Just at that moment Mr. Palmer's wan face appeared again at the rear door of the drawing-room.

He beckoned to Ray, who immediately left the room, and Mona, who had grown very thoughtful after Mrs. Montague's last appeal, left her seat and approached the lawyers.

"Mr. Graves—Mr. Corbin," she said, in a low tone, which only they could hear, "cannot something be done to keep this matter from becoming public? I cannot bear the thought of having my dear father's name become the subject of any scandal in connection with this woman. It would wound me very sorely to have it known that Mrs. Richmond Montague, who has figured so conspicuously in New York society, was his discarded wife; that she robbed me of my fortune, and why; that she—the woman bearing his name—was the unprincipled schemer who defrauded Mr. Justin Cutler and Mrs. Vanderheck, and robbed Mr. Palmer of valuable diamonds. I could not endure," she went on, flushing crimson, "that my name should be brought before the public in connection with Louis Hamblin and that wretched voyage from New Orleans to Havana."

"But, my dear Miss Dinsmore—" began Mr. Corbin.

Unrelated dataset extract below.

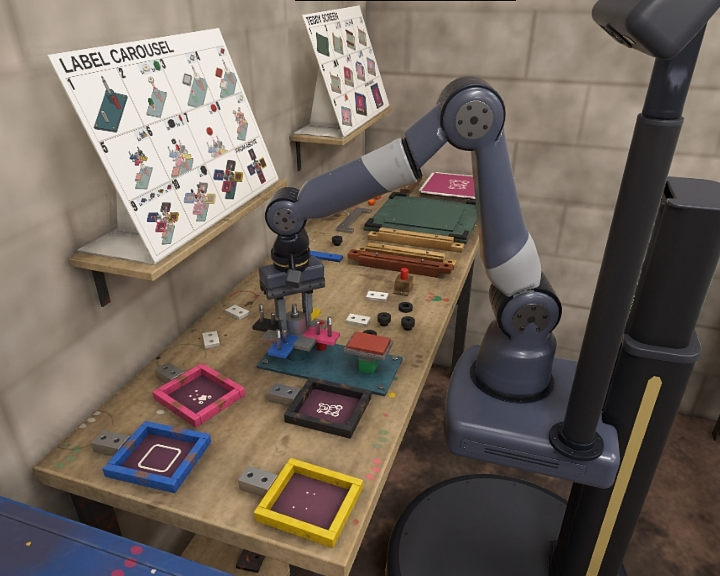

"Please let me continue," Mona interposed, smiling faintly, yet betraying considerable feeling. "I think I know what you wished to remark—that she has had the benefit of all this money which she has obtained under false pretenses, and that she ought to suffer the extreme penalty of the law for her misdeeds. She cannot fail to suffer all, and more than any one could desire, in the failure of her schemes, in the discovery of her wickedness, and in the loss of the fortune of which she felt so secure. But even if she were indifferent to all this I should still beg you to consider the bitter humiliation which a public trial would entail upon me, and the reproach upon my father's hitherto unsullied name. If—if I will cause Mr. Cutler and Mrs. Vanderheck to be reimbursed for the loss which they sustained through Mrs. Montague's dishonesty, cannot you arrange some way by which a committal and a trial can be avoided?"

"I am afraid it would be defeating all law and justice," Mr. Corbin began again, and just at that moment Ray returned to the room, looking very grave and thoughtful.

Mona's face lighted as she saw him.

"Ray, come here, please, and plead for me," she said, turning her earnest face toward him; and he saw at once that her heart was very much set upon her object, whatever it might be.